Brasilia, May 24 (RHC)-- New evidence has revealed that the impeachment bid against Brazilian President Dilma Rousseff has a clear goal of protecting corrupt officials, particularly members of the newly installed government, from facing justice.
In leaked recordings reported by the Brazilian daily Folha de Sao Paulo on Monday, interim Planning and Development Minister Romero Juca is caught on tape just weeks before the vote on Rousseff's fate in the lower house of Congress saying that removing her from office would be the way to "find a way out" and "stop the bleeding" of the corruption investigations known as Operation Car Wash centered around the state-run Petrobras oil company scandal.
The secretly taped conversation details how Minister Juca, a senator and head of coup-imposed interim President Michel Temer's PMDB party, schemed with Sergio Machado, former president of a Petrobras subsidiary, about how they could put a stop to the Supreme Court's investigations -- something they were both eager to do as targets of the probe into bribery and money laundering.
"We have to stop this shit," Juca says to Machado after they both argue that there should be an impeachment. "We have to change the government to be able to stop this bleeding." Machado responds, saying: "Man, the easiest solution is to put in Michel [Temer]" -- going on to say that chief prosecutor Rodrigo Janot is "going after" Juca and that he himself could be next.
In a later segment, Minister Romero Juca says he has already spoken to members of the Supreme Court and military commanders, adding serious weight to the suspended government's claims that the impeachment process has constituted a coup against Rousseff and against democracy.
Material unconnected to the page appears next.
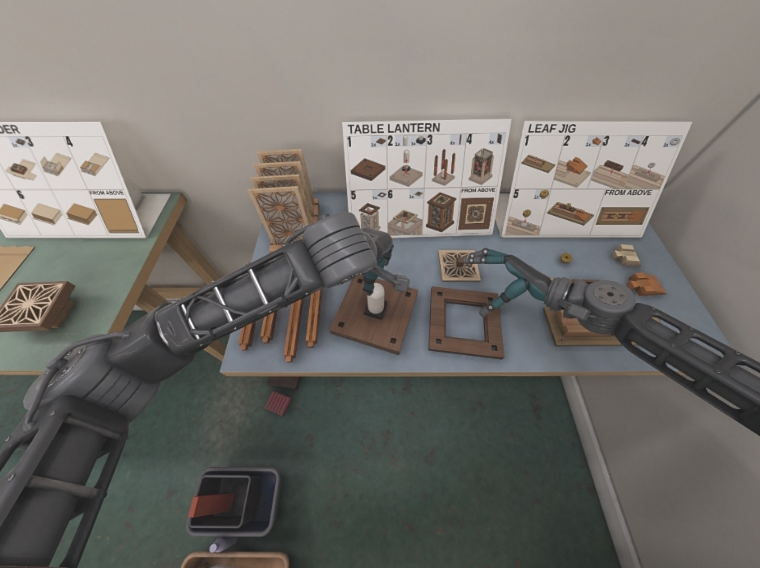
Juca adds that the investigations "will never stop" with Rousseff in power and says that what's needed is "a deal."
The minister had told Folha early on Monday that he would not resign over the leaked recording, but by Monday evening AFP had reported that Juca would be "stepping aside starting Tuesday."
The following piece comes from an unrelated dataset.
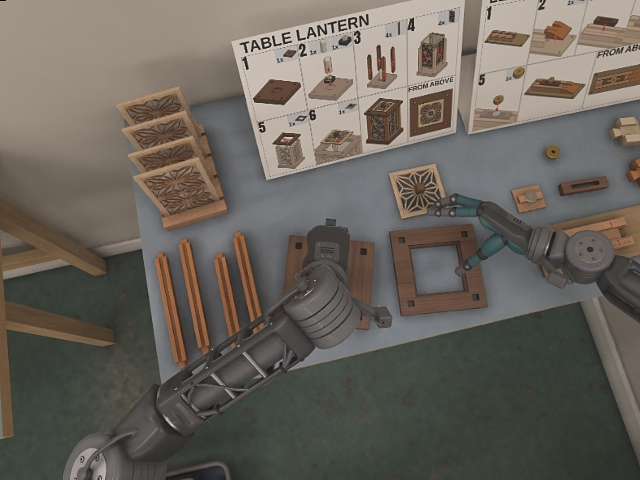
According to Folha, former Petrobras subsidiary president Sergio Machado was the PMDB's handpicked person to head Transpetro, a subsidiary of Petrobras. He is now facing investigation alongside senate chief Renan Calheiros, another member of the PMDB. Juca faces investigations over accusations of receiving millions of dollars in bribes within the same scandal.
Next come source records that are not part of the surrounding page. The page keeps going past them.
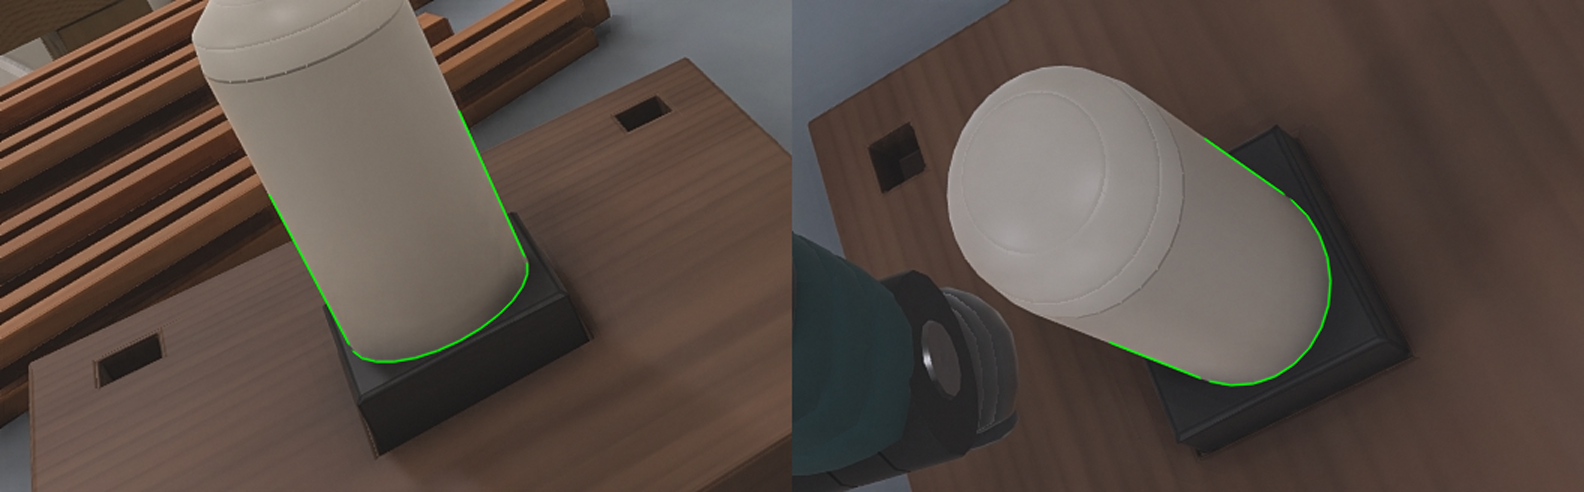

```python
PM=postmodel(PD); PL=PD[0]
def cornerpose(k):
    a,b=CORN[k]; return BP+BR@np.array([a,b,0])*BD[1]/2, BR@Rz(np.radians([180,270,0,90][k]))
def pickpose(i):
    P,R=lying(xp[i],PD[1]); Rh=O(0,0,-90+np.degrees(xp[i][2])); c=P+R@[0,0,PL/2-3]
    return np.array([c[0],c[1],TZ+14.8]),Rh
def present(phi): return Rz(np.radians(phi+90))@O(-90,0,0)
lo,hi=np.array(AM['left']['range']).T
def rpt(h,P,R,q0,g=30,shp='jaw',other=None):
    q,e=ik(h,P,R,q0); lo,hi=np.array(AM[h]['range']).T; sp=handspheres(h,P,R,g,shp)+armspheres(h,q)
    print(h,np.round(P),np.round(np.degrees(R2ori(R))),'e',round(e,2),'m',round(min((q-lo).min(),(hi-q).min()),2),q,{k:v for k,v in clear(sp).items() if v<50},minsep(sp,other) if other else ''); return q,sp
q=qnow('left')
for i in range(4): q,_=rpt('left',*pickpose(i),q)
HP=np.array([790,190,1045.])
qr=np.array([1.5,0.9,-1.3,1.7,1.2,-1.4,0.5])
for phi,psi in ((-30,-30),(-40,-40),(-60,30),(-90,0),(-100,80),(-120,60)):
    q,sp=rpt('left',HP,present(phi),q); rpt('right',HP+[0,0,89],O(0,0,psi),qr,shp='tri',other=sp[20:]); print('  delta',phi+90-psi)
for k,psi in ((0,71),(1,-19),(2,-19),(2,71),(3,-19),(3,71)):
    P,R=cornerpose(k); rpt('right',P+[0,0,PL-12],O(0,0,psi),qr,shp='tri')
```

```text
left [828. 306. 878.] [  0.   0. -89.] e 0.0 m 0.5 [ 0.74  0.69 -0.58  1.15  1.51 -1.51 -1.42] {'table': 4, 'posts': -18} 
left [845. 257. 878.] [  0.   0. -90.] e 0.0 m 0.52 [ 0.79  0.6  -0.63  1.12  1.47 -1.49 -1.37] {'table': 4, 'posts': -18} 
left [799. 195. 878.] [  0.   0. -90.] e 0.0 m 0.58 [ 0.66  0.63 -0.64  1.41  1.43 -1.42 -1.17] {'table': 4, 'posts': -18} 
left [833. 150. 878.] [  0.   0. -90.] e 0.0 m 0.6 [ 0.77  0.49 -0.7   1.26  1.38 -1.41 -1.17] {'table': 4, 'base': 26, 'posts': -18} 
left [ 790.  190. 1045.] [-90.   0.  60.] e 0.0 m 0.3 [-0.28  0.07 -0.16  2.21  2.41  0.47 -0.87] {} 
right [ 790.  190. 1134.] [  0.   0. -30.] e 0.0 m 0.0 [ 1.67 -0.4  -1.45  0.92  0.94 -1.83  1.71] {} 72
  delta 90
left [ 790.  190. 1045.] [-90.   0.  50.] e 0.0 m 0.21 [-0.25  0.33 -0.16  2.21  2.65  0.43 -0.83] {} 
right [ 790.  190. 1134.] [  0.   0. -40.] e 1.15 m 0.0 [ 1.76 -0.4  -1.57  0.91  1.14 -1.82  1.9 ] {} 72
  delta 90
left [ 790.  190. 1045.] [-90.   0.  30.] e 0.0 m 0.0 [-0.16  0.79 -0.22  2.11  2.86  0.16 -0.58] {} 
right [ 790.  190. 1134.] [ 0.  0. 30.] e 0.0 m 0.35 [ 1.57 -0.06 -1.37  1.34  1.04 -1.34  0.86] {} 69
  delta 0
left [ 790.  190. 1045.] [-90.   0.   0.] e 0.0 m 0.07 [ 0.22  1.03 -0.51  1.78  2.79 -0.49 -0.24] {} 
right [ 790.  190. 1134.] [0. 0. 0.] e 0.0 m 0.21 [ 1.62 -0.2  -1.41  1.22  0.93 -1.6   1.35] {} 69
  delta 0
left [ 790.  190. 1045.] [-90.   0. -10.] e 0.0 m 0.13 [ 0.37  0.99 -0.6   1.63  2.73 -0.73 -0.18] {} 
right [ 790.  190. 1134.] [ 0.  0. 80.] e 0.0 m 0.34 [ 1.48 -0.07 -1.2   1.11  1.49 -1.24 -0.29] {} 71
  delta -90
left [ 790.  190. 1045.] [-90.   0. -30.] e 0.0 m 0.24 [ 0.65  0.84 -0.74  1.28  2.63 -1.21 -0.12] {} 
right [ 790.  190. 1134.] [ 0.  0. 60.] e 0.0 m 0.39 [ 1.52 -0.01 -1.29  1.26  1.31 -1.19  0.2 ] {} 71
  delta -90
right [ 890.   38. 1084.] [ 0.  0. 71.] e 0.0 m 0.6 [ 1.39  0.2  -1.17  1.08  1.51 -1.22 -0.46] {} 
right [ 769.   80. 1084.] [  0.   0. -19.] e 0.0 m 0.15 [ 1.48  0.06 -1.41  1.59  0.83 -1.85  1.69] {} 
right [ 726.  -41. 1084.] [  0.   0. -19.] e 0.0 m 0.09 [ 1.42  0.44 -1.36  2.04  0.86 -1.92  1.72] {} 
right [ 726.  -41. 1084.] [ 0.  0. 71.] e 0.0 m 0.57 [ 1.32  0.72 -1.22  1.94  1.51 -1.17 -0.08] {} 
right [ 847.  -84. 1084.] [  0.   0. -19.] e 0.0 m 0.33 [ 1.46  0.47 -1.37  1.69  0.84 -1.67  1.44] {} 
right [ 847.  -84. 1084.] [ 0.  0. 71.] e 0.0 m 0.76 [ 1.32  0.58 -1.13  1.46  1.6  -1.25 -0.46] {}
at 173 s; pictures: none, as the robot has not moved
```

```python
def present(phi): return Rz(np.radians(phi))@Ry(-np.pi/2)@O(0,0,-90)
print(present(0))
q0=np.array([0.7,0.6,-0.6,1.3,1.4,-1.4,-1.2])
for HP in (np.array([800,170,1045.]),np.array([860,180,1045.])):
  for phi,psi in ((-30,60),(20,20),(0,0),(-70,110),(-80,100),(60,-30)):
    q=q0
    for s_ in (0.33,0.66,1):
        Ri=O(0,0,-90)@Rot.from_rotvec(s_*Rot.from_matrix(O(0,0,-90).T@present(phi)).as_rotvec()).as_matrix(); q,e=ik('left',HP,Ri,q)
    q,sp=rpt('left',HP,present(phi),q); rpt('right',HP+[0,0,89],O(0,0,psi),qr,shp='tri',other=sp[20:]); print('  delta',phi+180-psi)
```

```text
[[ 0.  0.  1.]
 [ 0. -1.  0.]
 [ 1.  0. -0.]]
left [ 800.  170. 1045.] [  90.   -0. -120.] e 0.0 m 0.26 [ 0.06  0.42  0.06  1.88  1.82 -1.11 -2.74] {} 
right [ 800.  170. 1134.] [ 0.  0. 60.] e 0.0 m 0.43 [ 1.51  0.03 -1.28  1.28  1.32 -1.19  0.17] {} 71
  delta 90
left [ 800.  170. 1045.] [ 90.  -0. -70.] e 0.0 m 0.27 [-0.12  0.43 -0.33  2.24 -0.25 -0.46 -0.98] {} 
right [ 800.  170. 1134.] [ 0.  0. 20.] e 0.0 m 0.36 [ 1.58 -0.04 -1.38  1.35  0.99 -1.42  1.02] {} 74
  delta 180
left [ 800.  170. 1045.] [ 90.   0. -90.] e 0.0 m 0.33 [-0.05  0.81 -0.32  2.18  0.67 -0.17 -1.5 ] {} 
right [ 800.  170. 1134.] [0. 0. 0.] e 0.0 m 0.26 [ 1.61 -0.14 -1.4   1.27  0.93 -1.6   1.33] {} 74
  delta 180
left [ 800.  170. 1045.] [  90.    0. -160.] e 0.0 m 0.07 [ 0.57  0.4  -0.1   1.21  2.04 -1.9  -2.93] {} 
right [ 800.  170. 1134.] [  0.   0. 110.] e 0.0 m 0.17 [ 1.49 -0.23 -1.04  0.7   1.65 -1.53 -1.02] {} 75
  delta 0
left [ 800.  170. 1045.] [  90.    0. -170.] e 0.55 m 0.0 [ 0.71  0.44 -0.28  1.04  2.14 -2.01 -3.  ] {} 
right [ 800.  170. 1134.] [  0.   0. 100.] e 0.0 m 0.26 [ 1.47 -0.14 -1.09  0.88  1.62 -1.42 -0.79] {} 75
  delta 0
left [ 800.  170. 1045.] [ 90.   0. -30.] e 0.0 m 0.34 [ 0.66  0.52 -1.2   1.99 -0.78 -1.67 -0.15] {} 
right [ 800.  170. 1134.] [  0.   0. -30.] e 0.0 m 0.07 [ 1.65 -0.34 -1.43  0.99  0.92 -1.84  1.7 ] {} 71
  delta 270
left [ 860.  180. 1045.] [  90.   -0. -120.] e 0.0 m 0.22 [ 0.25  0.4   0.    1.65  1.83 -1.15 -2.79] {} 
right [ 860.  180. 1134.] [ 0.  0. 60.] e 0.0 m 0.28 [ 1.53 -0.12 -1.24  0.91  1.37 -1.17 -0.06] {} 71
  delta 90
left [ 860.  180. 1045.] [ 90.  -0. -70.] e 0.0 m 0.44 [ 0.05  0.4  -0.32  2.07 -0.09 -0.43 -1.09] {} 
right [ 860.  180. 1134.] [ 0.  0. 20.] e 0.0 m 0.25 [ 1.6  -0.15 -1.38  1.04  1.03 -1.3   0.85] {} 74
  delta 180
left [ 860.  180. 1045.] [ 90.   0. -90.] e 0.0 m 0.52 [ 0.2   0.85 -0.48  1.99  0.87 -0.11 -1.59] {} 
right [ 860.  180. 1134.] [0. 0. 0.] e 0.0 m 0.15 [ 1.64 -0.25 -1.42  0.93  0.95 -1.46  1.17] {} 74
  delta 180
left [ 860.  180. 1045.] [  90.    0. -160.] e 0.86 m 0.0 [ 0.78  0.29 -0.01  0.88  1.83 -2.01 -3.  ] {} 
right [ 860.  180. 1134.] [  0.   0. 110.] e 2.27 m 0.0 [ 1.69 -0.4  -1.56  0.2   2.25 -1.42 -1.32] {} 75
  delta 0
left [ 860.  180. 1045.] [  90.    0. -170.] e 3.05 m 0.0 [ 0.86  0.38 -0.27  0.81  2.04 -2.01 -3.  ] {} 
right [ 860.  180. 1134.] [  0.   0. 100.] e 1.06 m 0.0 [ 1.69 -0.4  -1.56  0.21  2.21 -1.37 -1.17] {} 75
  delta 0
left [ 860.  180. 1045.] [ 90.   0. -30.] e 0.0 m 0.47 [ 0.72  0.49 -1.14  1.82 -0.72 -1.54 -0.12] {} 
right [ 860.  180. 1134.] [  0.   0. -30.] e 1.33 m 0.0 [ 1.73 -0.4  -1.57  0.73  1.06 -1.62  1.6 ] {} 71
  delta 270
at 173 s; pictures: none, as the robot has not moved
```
Dilma Rousseff's political rivals have capitalized on popular anti-corruption sentiments and sold the impeachment bid as a campaign against government fraud. But the rampant corruption in the ranks of her opponents has laid bare the fact that removing her from office is more about protecting corrupt officials from prosecution and imposing a conservative policy agenda that the majority of Brazilians would not support in an election.